Madame Champel m'explique qu'il y a également des hospitalisations libres à l'Hôpital de Montfavet. « Ce sont des patients qui savent qu'ils ont besoin de soins. »

Le CHM est pourvu d'unités de resocialisation. « Elles accueillent des patients qui sont au CHM depuis longtemps, ou qui ont un parcours de soin plus long. Ces patients ont besoin d'être réinsérés dans la société. Nous dispensons également des activités à but thérapeutique. »

À la sortie, les patients sont suivis par les filières du C.M.P, du C.A.T.T.P ou l'hôpital de jour. « C'est la filière la plus importante, la psychiatrie ne pourrait pas se concevoir sans eux. La maladie psychiatrique ne se guérit pas vraiment. Nous traitons les gens, ils vont mieux, mais la récidive est toujours envisageable. Il y a un suivi, certains patients viennent deux ou trois jours par semaine en hôpital de jour. Ils ont une consultation avec l'infirmière, avec le psychiatre ou avec le psychologue. Le dispositif permet d'éviter les rechutes, les grosses décompensations (rupture d'un équilibre physiologique ou retour des effets d'une fonction lésée) avec des risques de passage à l'acte... Le but est que le patient soit toujours dans une dynamique de prise en charge de sa maladie, mais aussi dans une dynamique de réinsertion. »

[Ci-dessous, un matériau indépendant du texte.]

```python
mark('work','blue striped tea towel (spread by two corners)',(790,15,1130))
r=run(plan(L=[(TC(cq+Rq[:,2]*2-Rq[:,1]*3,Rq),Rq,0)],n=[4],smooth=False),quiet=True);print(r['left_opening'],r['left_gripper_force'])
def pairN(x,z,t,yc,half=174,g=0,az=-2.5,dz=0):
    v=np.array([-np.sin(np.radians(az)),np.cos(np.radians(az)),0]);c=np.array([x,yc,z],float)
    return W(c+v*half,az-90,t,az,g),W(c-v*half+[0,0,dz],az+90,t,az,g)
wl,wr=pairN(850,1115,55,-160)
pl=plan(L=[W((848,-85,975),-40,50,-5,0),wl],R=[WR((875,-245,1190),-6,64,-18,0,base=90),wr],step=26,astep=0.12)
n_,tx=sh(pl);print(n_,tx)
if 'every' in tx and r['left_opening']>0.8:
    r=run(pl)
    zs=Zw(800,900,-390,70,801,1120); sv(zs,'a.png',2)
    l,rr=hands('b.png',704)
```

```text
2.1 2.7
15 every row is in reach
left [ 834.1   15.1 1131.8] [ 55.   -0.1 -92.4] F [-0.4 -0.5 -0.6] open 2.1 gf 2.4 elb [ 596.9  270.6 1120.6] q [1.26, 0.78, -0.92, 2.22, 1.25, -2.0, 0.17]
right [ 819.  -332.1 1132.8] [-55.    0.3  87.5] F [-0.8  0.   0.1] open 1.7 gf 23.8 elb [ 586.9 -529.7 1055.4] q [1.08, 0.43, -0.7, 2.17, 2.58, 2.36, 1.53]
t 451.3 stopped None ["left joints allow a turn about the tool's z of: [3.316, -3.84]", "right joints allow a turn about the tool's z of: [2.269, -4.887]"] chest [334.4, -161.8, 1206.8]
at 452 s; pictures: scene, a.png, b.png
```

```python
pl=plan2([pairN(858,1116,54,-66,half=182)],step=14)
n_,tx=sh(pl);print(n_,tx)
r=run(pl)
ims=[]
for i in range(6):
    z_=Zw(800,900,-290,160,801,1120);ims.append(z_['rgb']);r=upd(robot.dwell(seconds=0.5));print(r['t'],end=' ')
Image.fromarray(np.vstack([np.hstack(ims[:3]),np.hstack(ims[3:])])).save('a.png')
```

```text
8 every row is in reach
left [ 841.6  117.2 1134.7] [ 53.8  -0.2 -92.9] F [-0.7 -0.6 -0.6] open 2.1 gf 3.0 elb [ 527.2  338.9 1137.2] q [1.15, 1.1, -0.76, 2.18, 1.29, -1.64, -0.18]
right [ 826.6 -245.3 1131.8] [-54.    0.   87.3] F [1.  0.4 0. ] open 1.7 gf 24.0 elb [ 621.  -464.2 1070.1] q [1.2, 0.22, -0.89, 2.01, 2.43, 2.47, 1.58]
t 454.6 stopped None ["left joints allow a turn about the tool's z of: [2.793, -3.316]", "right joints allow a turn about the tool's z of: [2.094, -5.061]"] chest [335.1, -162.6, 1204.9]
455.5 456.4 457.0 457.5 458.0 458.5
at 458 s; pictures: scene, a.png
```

Tous les patients ont des parcours différents. Certains ne sont jamais venus au CH de Montfavet. « C'est la file active. Ils peuvent être suivis dans leurs secteurs. L'idéal c'est d'avoir un travail en réseau, avec un maillage des pôles qui couvrent tout le territoire et tous les patients. Il faut être présent à tous les niveaux de la maladie, qu'elle soit aiguë, stabilisée ou chronique. »

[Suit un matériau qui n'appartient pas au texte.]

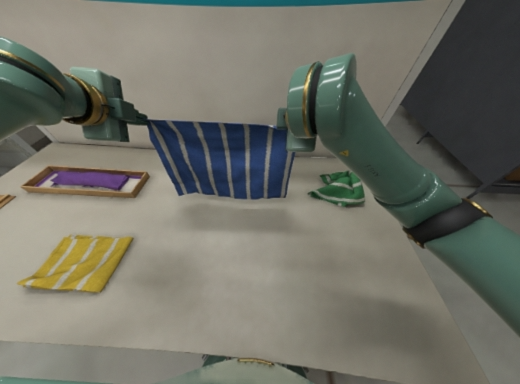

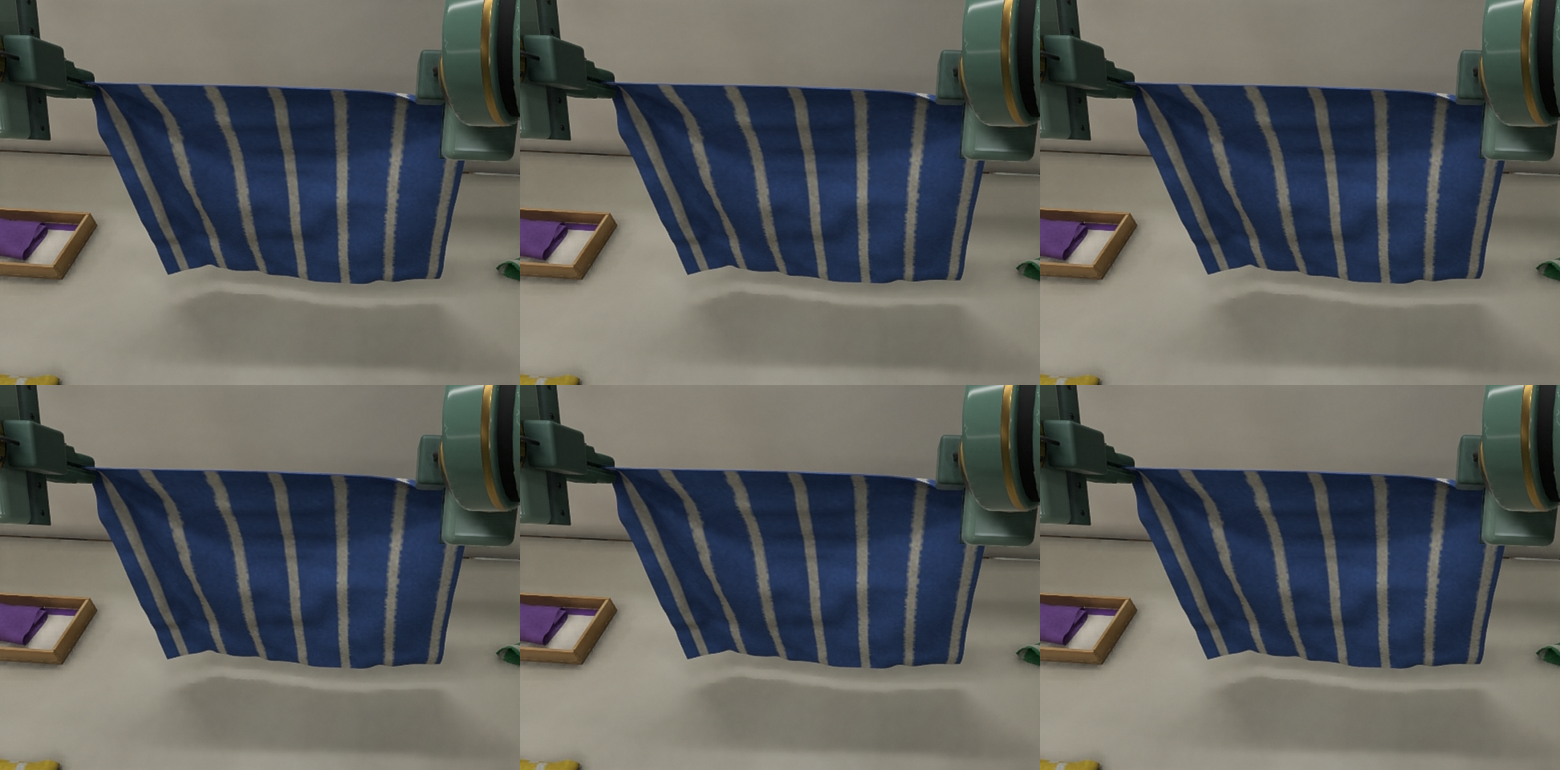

La pédopsychiatrie est également présente. « Elle est composée d'unités pour parents et bébés. Dans le pôle de soins au long cours, nous avons des patients qui sont hospitalisés depuis l'enfance. Puisque dans la maladie psychiatrique vous pouvez très bien avoir l'autiste qui a une psychose. En général, les enfants sont suivis en CMP, hôpital de jour, on les retrouve pour beaucoup sur les structures extérieures. L'hospitalisation intervient davantage chez les adolescents non détectés et qui ont un passage à l'acte avec une tentative de suicide. Cela n'a rien à voir avec la psychiatrie de l'adulte ».